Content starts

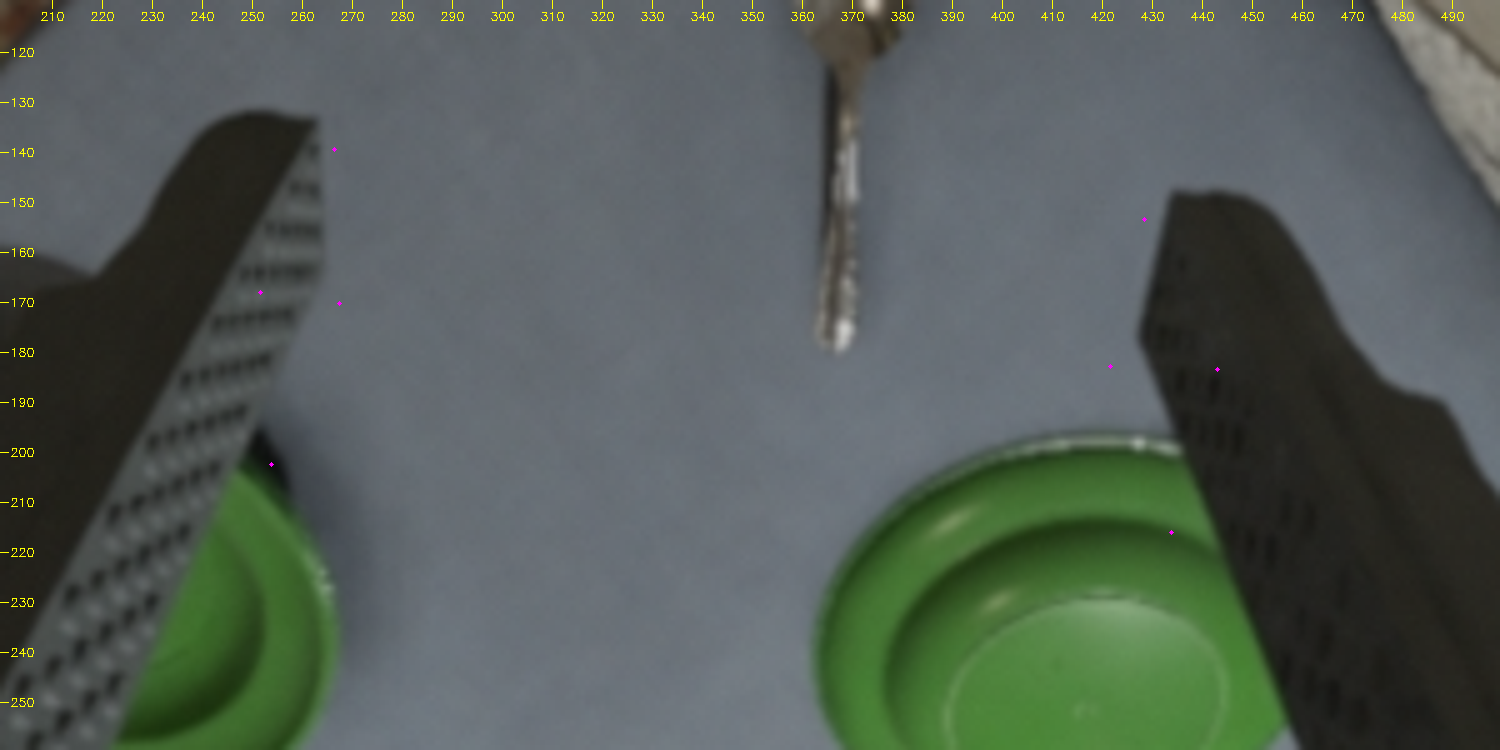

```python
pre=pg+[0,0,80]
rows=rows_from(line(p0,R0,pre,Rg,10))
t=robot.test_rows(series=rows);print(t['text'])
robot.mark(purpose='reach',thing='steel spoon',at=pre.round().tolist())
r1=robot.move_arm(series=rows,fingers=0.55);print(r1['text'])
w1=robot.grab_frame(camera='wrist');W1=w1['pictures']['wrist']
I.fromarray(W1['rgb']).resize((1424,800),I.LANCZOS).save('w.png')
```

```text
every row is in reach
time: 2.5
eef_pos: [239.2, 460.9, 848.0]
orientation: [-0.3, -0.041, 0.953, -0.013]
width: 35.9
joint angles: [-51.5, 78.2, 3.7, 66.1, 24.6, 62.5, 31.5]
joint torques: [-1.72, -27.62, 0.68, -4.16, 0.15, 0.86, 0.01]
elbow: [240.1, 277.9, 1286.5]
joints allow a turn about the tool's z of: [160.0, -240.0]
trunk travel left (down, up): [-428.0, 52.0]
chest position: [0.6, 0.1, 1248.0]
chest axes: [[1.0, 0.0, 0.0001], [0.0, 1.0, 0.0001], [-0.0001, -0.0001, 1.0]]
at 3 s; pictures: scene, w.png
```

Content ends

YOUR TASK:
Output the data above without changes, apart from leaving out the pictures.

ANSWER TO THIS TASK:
```python
pre=pg+[0,0,80]
rows=rows_from(line(p0,R0,pre,Rg,10))
t=robot.test_rows(series=rows);print(t['text'])
robot.mark(purpose='reach',thing='steel spoon',at=pre.round().tolist())
r1=robot.move_arm(series=rows,fingers=0.55);print(r1['text'])
w1=robot.grab_frame(camera='wrist');W1=w1['pictures']['wrist']
I.fromarray(W1['rgb']).resize((1424,800),I.LANCZOS).save('w.png')
```

```text
every row is in reach
time: 2.5
eef_pos: [239.2, 460.9, 848.0]
orientation: [-0.3, -0.041, 0.953, -0.013]
width: 35.9
joint angles: [-51.5, 78.2, 3.7, 66.1, 24.6, 62.5, 31.5]
joint torques: [-1.72, -27.62, 0.68, -4.16, 0.15, 0.86, 0.01]
elbow: [240.1, 277.9, 1286.5]
joints allow a turn about the tool's z of: [160.0, -240.0]
trunk travel left (down, up): [-428.0, 52.0]
chest position: [0.6, 0.1, 1248.0]
chest axes: [[1.0, 0.0, 0.0001], [0.0, 1.0, 0.0001], [-0.0001, -0.0001, 1.0]]
at 3 s; pictures: scene, w.png
```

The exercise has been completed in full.